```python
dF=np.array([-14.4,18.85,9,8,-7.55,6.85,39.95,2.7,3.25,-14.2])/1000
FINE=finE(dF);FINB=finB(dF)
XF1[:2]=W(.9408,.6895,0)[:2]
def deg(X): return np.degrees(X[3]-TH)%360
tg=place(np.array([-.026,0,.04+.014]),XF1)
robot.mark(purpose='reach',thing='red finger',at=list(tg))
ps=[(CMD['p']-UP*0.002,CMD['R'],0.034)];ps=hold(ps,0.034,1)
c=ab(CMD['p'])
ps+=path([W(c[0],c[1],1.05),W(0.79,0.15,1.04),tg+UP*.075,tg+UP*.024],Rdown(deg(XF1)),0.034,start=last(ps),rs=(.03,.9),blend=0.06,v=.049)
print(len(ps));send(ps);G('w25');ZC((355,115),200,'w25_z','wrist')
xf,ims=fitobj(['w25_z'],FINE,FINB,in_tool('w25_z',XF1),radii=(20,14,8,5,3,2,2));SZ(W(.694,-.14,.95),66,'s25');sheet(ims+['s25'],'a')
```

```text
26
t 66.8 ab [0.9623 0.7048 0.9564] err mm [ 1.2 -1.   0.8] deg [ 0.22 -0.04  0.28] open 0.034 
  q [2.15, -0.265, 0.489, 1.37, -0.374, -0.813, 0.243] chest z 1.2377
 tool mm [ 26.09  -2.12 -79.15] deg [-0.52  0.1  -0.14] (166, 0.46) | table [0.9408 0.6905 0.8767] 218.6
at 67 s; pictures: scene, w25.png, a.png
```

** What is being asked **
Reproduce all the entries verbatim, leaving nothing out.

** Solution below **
```python
dF=np.array([-14.4,18.85,9,8,-7.55,6.85,39.95,2.7,3.25,-14.2])/1000
FINE=finE(dF);FINB=finB(dF)
XF1[:2]=W(.9408,.6895,0)[:2]
def deg(X): return np.degrees(X[3]-TH)%360
tg=place(np.array([-.026,0,.04+.014]),XF1)
robot.mark(purpose='reach',thing='red finger',at=list(tg))
ps=[(CMD['p']-UP*0.002,CMD['R'],0.034)];ps=hold(ps,0.034,1)
c=ab(CMD['p'])
ps+=path([W(c[0],c[1],1.05),W(0.79,0.15,1.04),tg+UP*.075,tg+UP*.024],Rdown(deg(XF1)),0.034,start=last(ps),rs=(.03,.9),blend=0.06,v=.049)
print(len(ps));send(ps);G('w25');ZC((355,115),200,'w25_z','wrist')
xf,ims=fitobj(['w25_z'],FINE,FINB,in_tool('w25_z',XF1),radii=(20,14,8,5,3,2,2));SZ(W(.694,-.14,.95),66,'s25');sheet(ims+['s25'],'a')
```

```text
26
t 66.8 ab [0.9623 0.7048 0.9564] err mm [ 1.2 -1.   0.8] deg [ 0.22 -0.04  0.28] open 0.034 
  q [2.15, -0.265, 0.489, 1.37, -0.374, -0.813, 0.243] chest z 1.2377
 tool mm [ 26.09  -2.12 -79.15] deg [-0.52  0.1  -0.14] (166, 0.46) | table [0.9408 0.6905 0.8767] 218.6
at 67 s; pictures: scene, w25.png, a.png
```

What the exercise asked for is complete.